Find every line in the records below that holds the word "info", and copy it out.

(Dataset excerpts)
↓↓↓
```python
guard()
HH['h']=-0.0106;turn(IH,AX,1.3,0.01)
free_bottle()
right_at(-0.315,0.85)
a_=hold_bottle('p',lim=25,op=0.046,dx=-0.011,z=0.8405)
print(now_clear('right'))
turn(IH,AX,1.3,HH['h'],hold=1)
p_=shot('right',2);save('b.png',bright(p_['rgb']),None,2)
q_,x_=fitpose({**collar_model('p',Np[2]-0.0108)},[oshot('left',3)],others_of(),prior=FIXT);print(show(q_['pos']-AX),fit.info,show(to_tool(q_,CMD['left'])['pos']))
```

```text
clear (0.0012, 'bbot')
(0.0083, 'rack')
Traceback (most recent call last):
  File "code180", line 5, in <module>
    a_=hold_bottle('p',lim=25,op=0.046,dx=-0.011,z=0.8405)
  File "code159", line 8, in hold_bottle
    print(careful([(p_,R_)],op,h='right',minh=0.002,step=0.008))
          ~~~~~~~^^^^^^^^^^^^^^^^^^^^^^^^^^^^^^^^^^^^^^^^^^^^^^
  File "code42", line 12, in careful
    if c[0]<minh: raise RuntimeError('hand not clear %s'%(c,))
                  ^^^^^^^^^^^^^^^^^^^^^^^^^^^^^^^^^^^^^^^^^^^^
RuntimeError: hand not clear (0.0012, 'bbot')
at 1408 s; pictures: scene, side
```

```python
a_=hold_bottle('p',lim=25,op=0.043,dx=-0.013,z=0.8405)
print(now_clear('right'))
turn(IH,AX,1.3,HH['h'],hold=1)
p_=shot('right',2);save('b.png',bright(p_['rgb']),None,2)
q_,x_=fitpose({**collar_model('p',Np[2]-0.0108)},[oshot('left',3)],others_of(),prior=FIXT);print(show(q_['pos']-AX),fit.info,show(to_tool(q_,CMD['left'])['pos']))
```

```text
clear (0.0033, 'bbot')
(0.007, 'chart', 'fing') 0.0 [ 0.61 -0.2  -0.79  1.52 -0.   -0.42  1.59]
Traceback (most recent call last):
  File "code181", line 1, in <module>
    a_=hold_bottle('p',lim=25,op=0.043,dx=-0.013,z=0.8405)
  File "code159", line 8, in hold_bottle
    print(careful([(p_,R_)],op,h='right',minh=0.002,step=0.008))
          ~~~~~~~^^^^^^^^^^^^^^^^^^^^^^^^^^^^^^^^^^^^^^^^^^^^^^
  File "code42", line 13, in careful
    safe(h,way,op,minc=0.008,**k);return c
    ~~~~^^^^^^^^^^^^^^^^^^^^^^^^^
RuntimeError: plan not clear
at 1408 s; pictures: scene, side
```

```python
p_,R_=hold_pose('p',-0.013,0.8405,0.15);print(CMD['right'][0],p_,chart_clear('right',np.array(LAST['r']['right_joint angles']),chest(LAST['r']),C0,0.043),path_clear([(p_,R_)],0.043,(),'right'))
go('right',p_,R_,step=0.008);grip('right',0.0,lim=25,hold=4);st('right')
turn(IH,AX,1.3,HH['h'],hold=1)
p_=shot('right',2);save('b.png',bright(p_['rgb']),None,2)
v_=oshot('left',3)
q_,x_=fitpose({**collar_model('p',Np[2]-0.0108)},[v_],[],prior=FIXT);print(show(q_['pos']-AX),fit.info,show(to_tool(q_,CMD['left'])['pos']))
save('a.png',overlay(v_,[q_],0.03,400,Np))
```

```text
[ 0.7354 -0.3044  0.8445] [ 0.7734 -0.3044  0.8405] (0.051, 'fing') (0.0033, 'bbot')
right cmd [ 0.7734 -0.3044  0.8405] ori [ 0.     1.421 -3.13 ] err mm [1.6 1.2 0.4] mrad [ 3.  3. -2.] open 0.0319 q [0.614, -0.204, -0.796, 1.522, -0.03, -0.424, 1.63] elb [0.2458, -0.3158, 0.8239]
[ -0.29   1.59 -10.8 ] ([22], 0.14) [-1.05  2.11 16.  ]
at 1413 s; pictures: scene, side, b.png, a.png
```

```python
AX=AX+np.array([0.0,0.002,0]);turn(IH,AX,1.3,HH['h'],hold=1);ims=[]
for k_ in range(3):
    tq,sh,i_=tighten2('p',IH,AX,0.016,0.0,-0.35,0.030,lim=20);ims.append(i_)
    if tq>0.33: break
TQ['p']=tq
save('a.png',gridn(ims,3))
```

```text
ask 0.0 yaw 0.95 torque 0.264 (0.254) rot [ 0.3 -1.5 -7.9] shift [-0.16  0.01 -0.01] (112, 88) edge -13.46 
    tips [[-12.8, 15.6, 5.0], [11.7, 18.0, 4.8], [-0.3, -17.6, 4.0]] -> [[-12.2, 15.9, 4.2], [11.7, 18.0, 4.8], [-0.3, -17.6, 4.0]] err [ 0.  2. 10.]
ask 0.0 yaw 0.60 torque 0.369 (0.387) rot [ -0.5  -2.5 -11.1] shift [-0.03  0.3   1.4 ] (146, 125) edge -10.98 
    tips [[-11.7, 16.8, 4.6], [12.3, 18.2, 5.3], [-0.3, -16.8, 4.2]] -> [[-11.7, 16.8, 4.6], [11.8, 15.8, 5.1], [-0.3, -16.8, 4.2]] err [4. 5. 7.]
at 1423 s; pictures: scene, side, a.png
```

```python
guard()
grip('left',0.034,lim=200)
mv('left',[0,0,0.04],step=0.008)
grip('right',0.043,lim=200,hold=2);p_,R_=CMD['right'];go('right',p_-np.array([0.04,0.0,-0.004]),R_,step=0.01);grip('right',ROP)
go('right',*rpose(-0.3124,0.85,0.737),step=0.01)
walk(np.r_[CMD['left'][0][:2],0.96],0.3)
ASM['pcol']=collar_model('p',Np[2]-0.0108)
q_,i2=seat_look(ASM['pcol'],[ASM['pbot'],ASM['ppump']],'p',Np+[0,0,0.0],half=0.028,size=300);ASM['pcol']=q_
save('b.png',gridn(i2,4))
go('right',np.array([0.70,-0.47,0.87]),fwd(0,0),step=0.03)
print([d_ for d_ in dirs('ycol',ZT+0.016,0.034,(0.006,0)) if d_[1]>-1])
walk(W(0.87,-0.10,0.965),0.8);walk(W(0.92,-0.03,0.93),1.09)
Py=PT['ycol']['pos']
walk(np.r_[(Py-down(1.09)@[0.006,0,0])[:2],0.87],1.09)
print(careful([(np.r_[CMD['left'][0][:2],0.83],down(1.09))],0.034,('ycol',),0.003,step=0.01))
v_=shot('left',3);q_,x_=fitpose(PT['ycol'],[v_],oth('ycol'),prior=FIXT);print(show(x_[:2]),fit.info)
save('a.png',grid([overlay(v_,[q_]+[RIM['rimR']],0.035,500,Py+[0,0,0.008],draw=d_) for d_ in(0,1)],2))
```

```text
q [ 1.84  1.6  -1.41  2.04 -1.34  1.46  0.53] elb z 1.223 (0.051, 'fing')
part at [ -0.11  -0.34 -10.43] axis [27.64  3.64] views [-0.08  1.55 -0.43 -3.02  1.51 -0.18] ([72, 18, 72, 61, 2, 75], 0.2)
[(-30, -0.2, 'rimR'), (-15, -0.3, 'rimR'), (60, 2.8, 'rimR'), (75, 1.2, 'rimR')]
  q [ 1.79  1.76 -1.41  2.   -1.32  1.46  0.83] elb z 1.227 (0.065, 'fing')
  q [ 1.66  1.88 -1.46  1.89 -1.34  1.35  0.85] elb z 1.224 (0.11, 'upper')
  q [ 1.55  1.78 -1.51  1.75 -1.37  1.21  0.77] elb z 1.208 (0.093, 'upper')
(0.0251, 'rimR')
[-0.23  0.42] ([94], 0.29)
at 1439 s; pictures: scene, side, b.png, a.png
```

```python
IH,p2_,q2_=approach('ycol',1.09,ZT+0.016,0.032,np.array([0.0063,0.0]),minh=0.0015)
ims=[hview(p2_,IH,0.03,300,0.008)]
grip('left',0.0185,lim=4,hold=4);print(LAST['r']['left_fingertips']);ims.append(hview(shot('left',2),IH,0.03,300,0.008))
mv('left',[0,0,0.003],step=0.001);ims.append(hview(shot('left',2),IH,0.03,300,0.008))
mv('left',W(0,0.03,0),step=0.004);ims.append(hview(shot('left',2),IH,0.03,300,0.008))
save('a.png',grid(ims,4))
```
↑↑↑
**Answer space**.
q_,x_=fitpose({**collar_model('p',Np[2]-0.0108)},[oshot('left',3)],others_of(),prior=FIXT);print(show(q_['pos']-AX),fit.info,show(to_tool(q_,CMD['left'])['pos']))
q_,x_=fitpose({**collar_model('p',Np[2]-0.0108)},[oshot('left',3)],others_of(),prior=FIXT);print(show(q_['pos']-AX),fit.info,show(to_tool(q_,CMD['left'])['pos']))
q_,x_=fitpose({**collar_model('p',Np[2]-0.0108)},[v_],[],prior=FIXT);print(show(q_['pos']-AX),fit.info,show(to_tool(q_,CMD['left'])['pos']))
v_=shot('left',3);q_,x_=fitpose(PT['ycol'],[v_],oth('ycol'),prior=FIXT);print(show(x_[:2]),fit.info)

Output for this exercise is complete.